A bird’s-eye view of the city of Bnei Brak. (Gili Yaari/Flash90)

YERUSHALAYIM – Large apartments in chareidi areas, as well as small apartments in central Israel, are among the most expensive in the country, according to figures released on Thursday by Israel’s Central Bureau of Statistics.

The average price of a home bought in the second quarter of 2022 was 1.88 million shekels, up NIS 340,000 since the first quarter of 2020, and up almost NIS 200,00 from the second quarter of 2021.

Leading the upward trajectory over the past two years were Bnei Brak and Beit Shemesh, along with Beersheva, Netanya, Rehovot, Kfar Saba and Ashdod.

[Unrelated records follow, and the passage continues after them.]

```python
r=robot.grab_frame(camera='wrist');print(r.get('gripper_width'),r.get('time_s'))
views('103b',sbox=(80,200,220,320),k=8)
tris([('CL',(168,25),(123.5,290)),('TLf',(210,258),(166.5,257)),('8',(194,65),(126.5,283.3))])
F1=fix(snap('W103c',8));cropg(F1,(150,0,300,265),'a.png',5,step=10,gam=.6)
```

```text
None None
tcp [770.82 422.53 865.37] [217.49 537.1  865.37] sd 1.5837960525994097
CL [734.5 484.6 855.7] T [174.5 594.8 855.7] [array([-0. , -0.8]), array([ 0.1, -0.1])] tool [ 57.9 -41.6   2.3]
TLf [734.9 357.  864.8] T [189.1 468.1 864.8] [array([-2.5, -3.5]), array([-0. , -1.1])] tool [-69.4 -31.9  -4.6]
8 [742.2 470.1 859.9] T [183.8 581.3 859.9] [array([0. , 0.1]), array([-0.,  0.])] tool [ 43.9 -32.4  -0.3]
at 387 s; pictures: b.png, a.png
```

In Tel Aviv and nearby central cities—including Rishon Letzion, Ramat Gan and Bat Yam—the prices of smaller apartments have risen most. In the remaining locations including Haifa, Yerushalayim and Ashkelon, the prices of medium-sized apartments (3-4 rooms) have risen most, according to the CBS.

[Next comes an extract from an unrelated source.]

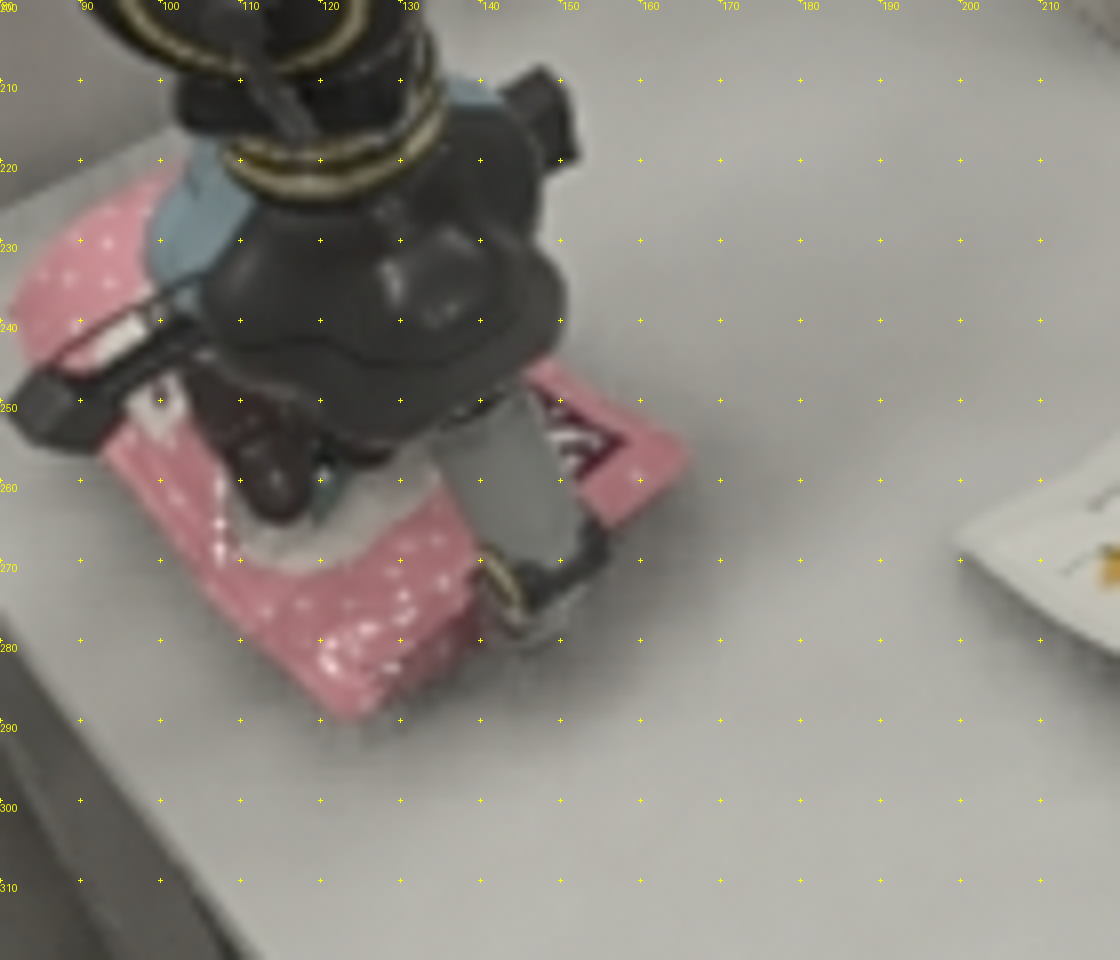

At the top of the lists were 6-room apartments in Beit Shemesh, which have risen by 66% to NIS 3 million; 1-2 room apartments in Ramat Gan, which have risen by 45% to NIS 1.76 million; 1-3 room apartments in Tel Aviv, which have risen by 43% to NIS 3.07 million and NIS 3.47 million respectively; and five-room apartments in Kfar Saba, which have risen by 44% over the past two years to NIS 3.8 million.

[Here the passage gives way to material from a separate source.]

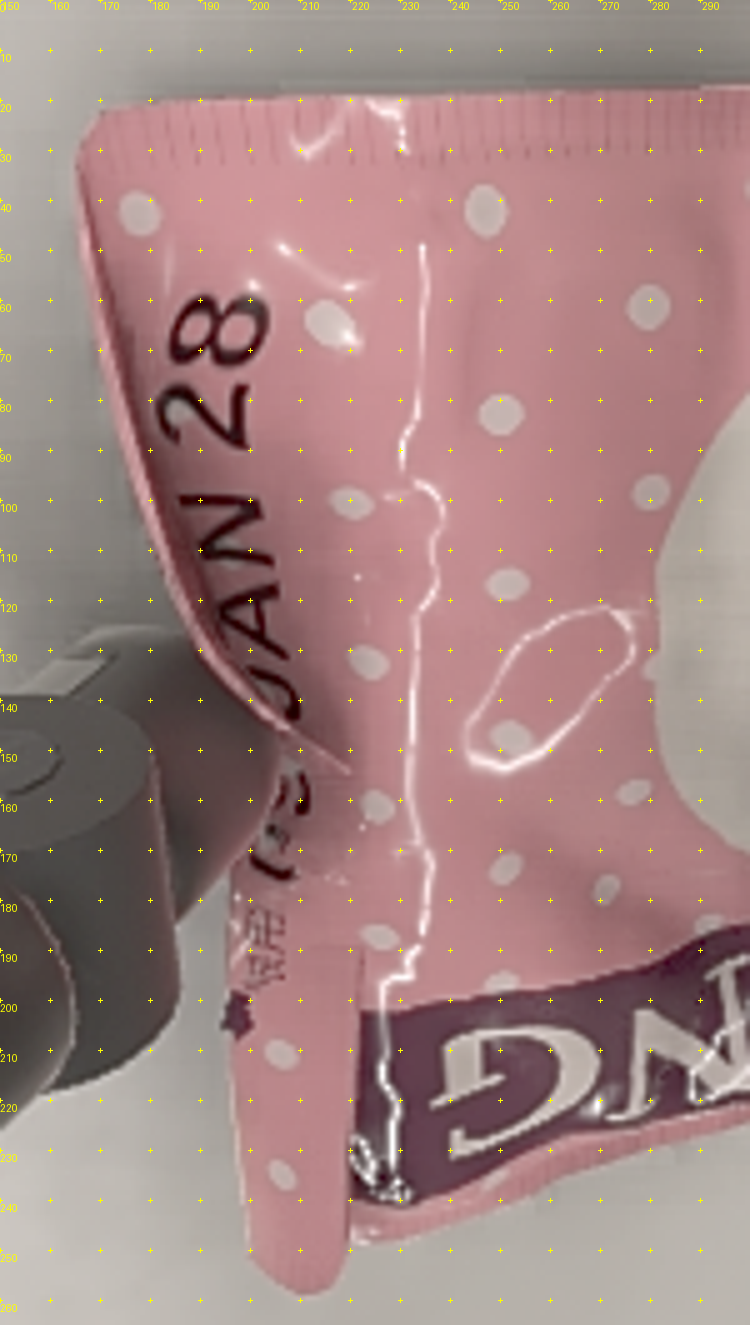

The data seemed to contradict the widely-held view that a shortage of housing is causing the price rises. On that theory, it is hard to explain why Tel Aviv, which leads in terms of the construction of new homes in Israel, has seen prices rise faster over the years than most other large cities, commented Globes.

Moreover, attempts in recent years to reduce demand through lotteries for affordable and pricing-out investors through higher taxes have also failed to dampen the market. Such attempts were made when Moshe Kahlon was Minister of Finance, but prices came down only temporarily.

Globes charged that “government policy has also persistently indirectly harmed the rental market. The state puts renters low down on its list of priorities when it comes to housing policy. Firstly, it builds very few homes for long-term rentals while discouraging investors who want to buy homes and rent them out. The result is that the supply of housing for rent is dwindling.” However, the CBS figures do not support complaints that landlords have been hiking up rents. The CBS found that, excluding public housing, rents rose by 0.7% in July, a relatively modest uptick. This only refers to the 86% of tenant with existing contracts, though. For the 10% who renewed their contracts the rent rose by 3.5% and those who moved saw their rent rise by 7%.